2. The image display controlling device according to claim 1, further comprising

a JPEG decoder sequentially decoding JPEG-encoded stream data into unit data and outputting the unit data to said data buffer unit, wherein

said data output control unit controls transfer of the unit data from said data buffer unit to said display device and writing of new unit data to said data buffer unit, in accordance with the unit data output operation of said JPEG decoder.

3. The image display controlling device according to claim 1, wherein:

the unit data is pixel data for displaying an image in a rectangular area formed of a plurality of pixel lines; and

said data output control unit repetitively outputs image data corresponding to one line of the unit data and start position data a number of times equal to a total number of lines of the unit data, the start position data indicating a position to start a display of the one line of the unit data.

4. The image display controlling device according to claim 1, wherein the unit data is MCU data.

5. The image display controlling device according to claim 1, wherein

the memory capacity of said data buffer unit is equal to the memory capacity to store the unit data.

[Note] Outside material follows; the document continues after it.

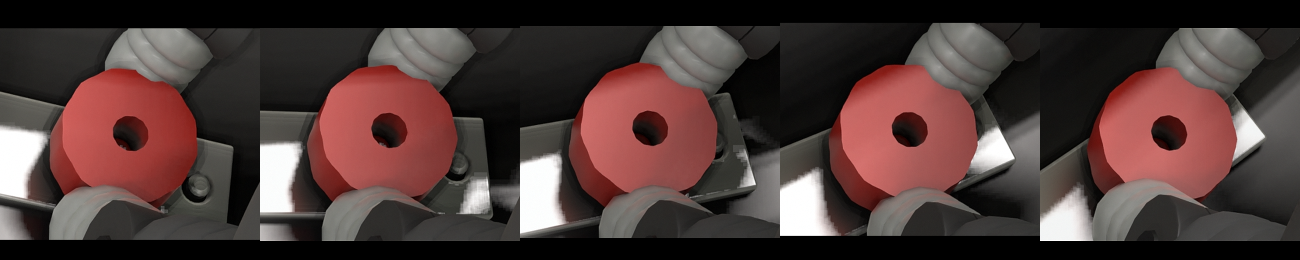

6. The image display controlling device according to claim 1, further comprising

an overlay unit receiving data to be overlaid and the unit data outputted from said data buffer unit, and overlaying received data to be overlaid on the unit data, wherein

said data output control unit sequentially outputs overlay data overlaid by said overlay unit to said display device.

7. The image display controlling device according to claim 6, further comprising

an overlay buffer unit retaining the data to be overlaid, wherein

said data output control unit sequentially transfers the data to be overlaid retained in said overlay buffer unit to said overlay unit, in synchronization with unit data readout from said data buffer unit.

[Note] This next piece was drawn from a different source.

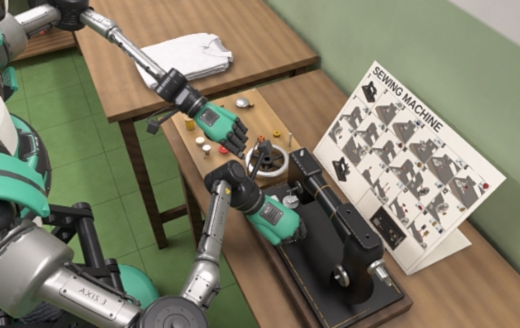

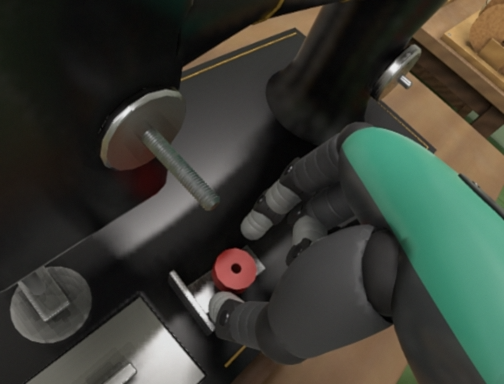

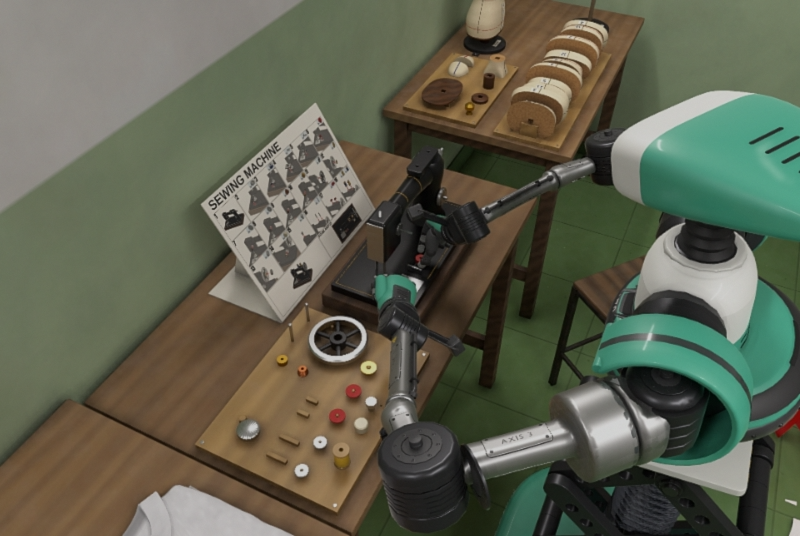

8. An image display controlling method, comprising the steps of:

retaining unit data decoded sequentially by a JPEG decoder in a data buffer unit which has memory capacity equal to or larger than capacity to store the unit data and smaller than capacity to store a screenful of image data on a display device; and

sequentially reading the unit data retained sequentially in said data buffer unit, and outputting read unit data to said display device together with data indicating display positions on said display device.

9. The image display controlling method according to claim 8, further comprising the step of

controlling transfer of the unit data from said data buffer unit to said display device and writing of new unit data to said data buffer unit, in accordance with the unit data output operation of said JPEG decoder.

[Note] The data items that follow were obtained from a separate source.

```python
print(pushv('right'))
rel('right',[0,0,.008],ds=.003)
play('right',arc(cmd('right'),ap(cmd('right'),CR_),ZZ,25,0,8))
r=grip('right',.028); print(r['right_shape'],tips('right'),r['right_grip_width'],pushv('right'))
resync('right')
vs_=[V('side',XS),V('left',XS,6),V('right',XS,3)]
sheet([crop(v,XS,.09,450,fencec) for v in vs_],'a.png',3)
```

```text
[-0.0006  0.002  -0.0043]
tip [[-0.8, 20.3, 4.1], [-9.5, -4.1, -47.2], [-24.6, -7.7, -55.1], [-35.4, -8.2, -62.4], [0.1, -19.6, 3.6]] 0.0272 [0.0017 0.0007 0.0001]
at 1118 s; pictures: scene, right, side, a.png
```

10. The image display controlling method according to claim 8, further comprising the step of

repetitively outputting image data corresponding to one line of the unit data and start position data a number of times equal to a total number of lines of the unit data, the start position data indicating a position to start a display of the one line of the unit data, wherein

the unit data is pixel data for displaying an image in a rectangular area formed of a plurality of pixel lines.

11. The image display controlling method according to claim 8, wherein the unit data is MCU data.

12. The image display controlling method according to claim 8, wherein the memory capacity of said data buffer unit is equal to the memory capacity to store the unit data.

13. The image display controlling method according to claim 8, comprising the steps of:

receiving data to be overlaid and the unit data outputted from said data buffer unit, and overlaying received data to be overlaid on the unit data; and

sequentially outputting overlaid overlay data to said display device.

14. The image display controlling method according to claim 13, further comprising the steps of

sequentially transferring the data to be overlaid retained in an overlay buffer unit to an overlay unit, in synchronization with unit data readout from said data buffer unit, wherein

the overlay unit overlays received data to be overlaid on the unit data.